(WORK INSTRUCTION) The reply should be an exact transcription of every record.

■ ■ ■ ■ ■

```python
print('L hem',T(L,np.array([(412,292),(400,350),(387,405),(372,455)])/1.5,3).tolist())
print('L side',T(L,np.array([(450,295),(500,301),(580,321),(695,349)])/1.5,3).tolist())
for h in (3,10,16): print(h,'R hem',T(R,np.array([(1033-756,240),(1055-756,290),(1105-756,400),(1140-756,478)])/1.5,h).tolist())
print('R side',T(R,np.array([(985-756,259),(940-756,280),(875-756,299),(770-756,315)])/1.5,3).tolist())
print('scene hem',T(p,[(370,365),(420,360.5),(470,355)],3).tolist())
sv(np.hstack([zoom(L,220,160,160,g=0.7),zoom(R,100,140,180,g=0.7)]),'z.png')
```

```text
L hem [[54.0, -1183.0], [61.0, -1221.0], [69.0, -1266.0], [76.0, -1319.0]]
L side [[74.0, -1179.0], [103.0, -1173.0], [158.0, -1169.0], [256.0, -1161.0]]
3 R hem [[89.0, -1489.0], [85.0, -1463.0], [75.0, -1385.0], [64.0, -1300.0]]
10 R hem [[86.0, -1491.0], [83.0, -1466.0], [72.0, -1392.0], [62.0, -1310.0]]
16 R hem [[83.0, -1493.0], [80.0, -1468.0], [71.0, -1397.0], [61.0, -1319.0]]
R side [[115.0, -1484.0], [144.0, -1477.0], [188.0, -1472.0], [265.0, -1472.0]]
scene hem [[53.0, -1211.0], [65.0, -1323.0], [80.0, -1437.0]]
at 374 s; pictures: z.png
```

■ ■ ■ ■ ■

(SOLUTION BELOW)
```python
print('L hem',T(L,np.array([(412,292),(400,350),(387,405),(372,455)])/1.5,3).tolist())
print('L side',T(L,np.array([(450,295),(500,301),(580,321),(695,349)])/1.5,3).tolist())
for h in (3,10,16): print(h,'R hem',T(R,np.array([(1033-756,240),(1055-756,290),(1105-756,400),(1140-756,478)])/1.5,h).tolist())
print('R side',T(R,np.array([(985-756,259),(940-756,280),(875-756,299),(770-756,315)])/1.5,3).tolist())
print('scene hem',T(p,[(370,365),(420,360.5),(470,355)],3).tolist())
sv(np.hstack([zoom(L,220,160,160,g=0.7),zoom(R,100,140,180,g=0.7)]),'z.png')
```

```text
L hem [[54.0, -1183.0], [61.0, -1221.0], [69.0, -1266.0], [76.0, -1319.0]]
L side [[74.0, -1179.0], [103.0, -1173.0], [158.0, -1169.0], [256.0, -1161.0]]
3 R hem [[89.0, -1489.0], [85.0, -1463.0], [75.0, -1385.0], [64.0, -1300.0]]
10 R hem [[86.0, -1491.0], [83.0, -1466.0], [72.0, -1392.0], [62.0, -1310.0]]
16 R hem [[83.0, -1493.0], [80.0, -1468.0], [71.0, -1397.0], [61.0, -1319.0]]
R side [[115.0, -1484.0], [144.0, -1477.0], [188.0, -1472.0], [265.0, -1472.0]]
scene hem [[53.0, -1211.0], [65.0, -1323.0], [80.0, -1437.0]]
at 374 s; pictures: z.png
```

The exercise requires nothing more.